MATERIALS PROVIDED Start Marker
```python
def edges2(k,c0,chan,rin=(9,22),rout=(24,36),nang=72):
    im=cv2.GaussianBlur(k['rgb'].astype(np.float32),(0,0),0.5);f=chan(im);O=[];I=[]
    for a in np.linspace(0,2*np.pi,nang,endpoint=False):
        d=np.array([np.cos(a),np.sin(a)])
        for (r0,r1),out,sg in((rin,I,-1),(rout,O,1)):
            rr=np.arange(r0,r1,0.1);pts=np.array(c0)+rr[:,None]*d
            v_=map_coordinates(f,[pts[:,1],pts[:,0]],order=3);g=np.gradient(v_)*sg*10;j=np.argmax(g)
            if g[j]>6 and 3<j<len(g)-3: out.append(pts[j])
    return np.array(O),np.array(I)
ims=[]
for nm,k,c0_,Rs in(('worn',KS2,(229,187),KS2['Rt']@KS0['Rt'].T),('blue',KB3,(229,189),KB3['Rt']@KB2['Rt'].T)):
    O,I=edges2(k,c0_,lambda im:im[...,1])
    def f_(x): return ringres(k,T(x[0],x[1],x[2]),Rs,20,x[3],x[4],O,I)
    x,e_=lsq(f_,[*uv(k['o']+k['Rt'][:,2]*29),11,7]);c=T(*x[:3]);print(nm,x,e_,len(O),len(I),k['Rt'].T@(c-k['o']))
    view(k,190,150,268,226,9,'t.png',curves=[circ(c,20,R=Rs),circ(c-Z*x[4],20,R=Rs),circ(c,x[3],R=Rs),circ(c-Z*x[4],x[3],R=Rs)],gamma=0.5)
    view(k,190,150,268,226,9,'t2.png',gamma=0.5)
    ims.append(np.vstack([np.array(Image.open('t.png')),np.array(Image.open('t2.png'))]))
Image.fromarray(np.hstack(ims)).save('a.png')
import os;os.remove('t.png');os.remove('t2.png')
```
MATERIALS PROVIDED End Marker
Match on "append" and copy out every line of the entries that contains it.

            if g[j]>6 and 3<j<len(g)-3: out.append(pts[j])
    ims.append(np.vstack([np.array(Image.open('t.png')),np.array(Image.open('t2.png'))]))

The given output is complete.